By Teemu Virtanen
Now, it’s time to take a break and enjoy the festivities that Christmas and the holiday season can offer. Most of us are going to gorge ourselves on tasty Christmas specials and sweet pastries and devour boxes of chocolate and seasonal candies. And we deserve it as the long training season is over and our eyes are on upcoming races and events.
But before we hit the Christmas buffet, it make sense to take a look at the food, nutrition, we should eat when racing and training for long distance skiing. Earlier, you were able to read an article about carbo-loading, but now you can educate yourself, or refresh your memory, about nutrition in overall.
Let’s get started with carbohydrates that are sugars and starches that fuel our bodies much like gas fuels a car. Each gram of carbohydrate contains ~4 calories worth of fuel, and the human body stores carbohydrates as glycogen in both our muscles and liver. These glycogen reserves are relied upon to stabilize blood sugars and allow for optimal muscle function.
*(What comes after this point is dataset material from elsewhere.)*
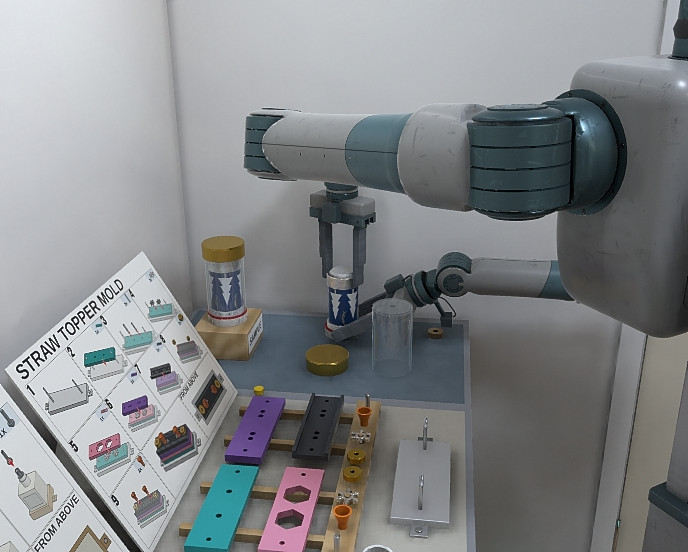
If you are gearing up for a race that lasts longer than 3 hours, enhance carbohydrate stores pre-race, aka “loading”, by incorporating about 10 grams of easy-to-digest (low fiber) carbohydrate per kilogram of lean body weight each day the final 72 hours leading up to race day. You can read about the carbo-loading on our previous article at https://vismaskiclassics.com/news/articles/how-to-do-the-right-carbo-loading/
In the race mornings, aim for 100-150 grams of easy-to-digest (low fiber) carbohydrate in the 2-3 hours leading up to your race start. Be sure to allow one hour digestion time for every 200-300 calories you consume. During the race, aim for approximately ¼-1/3 your body weight in grams each hour of training or racing beyond 45-90 minutes. Common carbohydrate sources used in sports foods include maltodextrin, glucose or dextrose, sucrose, and fructose. After the race, aim for 50-100 grams of carbohydrate, preferably in liquid form to promote rehydration as well as carbohydrate repletion, as soon as possible upon finishing a hard workout or race effort.
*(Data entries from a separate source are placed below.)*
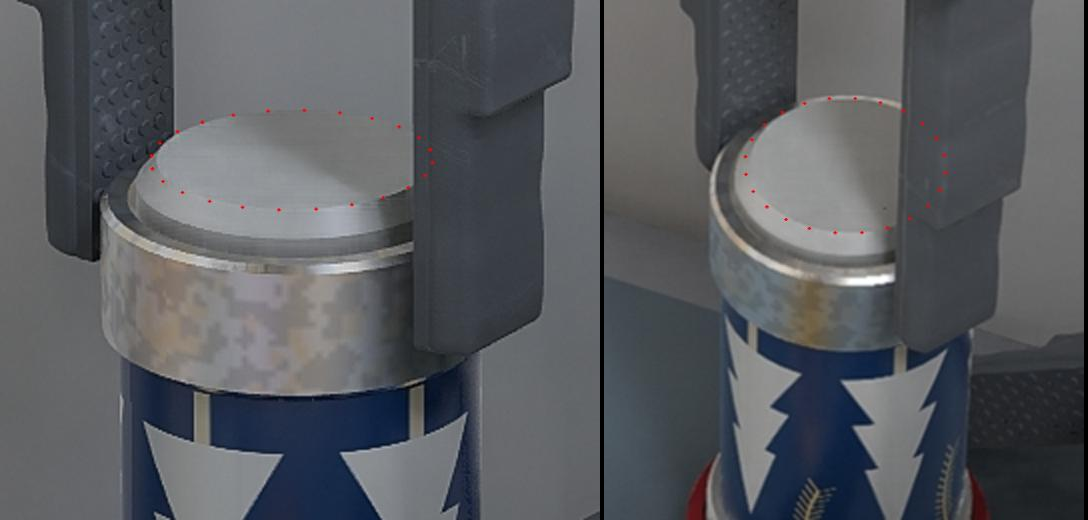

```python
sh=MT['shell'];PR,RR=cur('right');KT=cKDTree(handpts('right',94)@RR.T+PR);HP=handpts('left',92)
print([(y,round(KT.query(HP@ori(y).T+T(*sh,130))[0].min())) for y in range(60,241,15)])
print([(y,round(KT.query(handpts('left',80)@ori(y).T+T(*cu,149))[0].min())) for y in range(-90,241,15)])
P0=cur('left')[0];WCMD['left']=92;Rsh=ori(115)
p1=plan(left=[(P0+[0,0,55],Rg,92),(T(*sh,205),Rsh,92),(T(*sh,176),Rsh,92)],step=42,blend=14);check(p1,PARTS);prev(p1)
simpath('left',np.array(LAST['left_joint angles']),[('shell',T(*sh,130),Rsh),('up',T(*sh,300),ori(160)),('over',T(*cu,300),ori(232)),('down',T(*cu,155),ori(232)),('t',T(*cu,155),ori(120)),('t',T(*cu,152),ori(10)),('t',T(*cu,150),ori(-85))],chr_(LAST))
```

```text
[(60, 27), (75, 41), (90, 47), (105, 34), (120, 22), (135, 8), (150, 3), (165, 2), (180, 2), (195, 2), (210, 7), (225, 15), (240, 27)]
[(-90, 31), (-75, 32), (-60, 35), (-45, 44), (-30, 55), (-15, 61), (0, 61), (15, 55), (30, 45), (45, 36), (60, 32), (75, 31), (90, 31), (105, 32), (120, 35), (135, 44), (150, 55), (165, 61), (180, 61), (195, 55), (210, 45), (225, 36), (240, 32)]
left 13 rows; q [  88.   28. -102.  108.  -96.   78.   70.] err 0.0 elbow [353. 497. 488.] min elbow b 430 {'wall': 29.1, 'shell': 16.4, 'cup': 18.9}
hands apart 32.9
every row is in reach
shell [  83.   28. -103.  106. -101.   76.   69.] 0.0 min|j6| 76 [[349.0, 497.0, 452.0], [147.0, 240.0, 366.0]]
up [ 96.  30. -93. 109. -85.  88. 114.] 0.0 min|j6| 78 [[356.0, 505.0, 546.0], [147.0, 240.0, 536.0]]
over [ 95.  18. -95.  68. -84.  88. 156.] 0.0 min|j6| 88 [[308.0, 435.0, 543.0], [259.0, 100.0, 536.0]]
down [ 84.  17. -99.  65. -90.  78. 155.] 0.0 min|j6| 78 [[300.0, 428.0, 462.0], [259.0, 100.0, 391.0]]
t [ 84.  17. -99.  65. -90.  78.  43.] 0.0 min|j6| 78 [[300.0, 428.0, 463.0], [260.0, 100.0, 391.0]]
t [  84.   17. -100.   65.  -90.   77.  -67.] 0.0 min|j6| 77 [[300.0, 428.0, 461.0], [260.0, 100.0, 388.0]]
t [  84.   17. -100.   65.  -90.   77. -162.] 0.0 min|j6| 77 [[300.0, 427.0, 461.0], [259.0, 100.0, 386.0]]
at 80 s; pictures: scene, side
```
Then, proteins, which scientifically speaking are large, complex molecules that make up 20% of our body weight in the form of muscle, bone, cartilage, skin, as well as other tissues and body fluids. During digestion, protein is broken down into at least 100 individual chemical building blocks known as amino acids that form a little pool within our liver and are used to build muscle, skin, hair, nails, eyes, hormones, enzymes, antibodies, and nerve chemicals.
When training, it is estimated that endurance athletes require approximately 1-3 grams of protein per kilogram of lean body mass daily. In the morning of your race, you should include 10-20 grams of protein in the 2-3 hour leading up to the race start to help stabilize blood sugars. Common pre-race protein sources include peanut butter, non-fat milk or yogurt, eggs, and energy bars.
If your race is longer than 4 hours, such as Vasaloppet, aim for up to 5 grams of protein hourly. Common sources include sports drinks, energy bars, as well as whole food alternatives like turkey jerky and peanut butter sandwiches. Right after the race, you should take 10-20 grams of protein to support muscle repair and immune function post-event. Common sources include milk, meal replacement shakes, and specialized recovery sports drinks.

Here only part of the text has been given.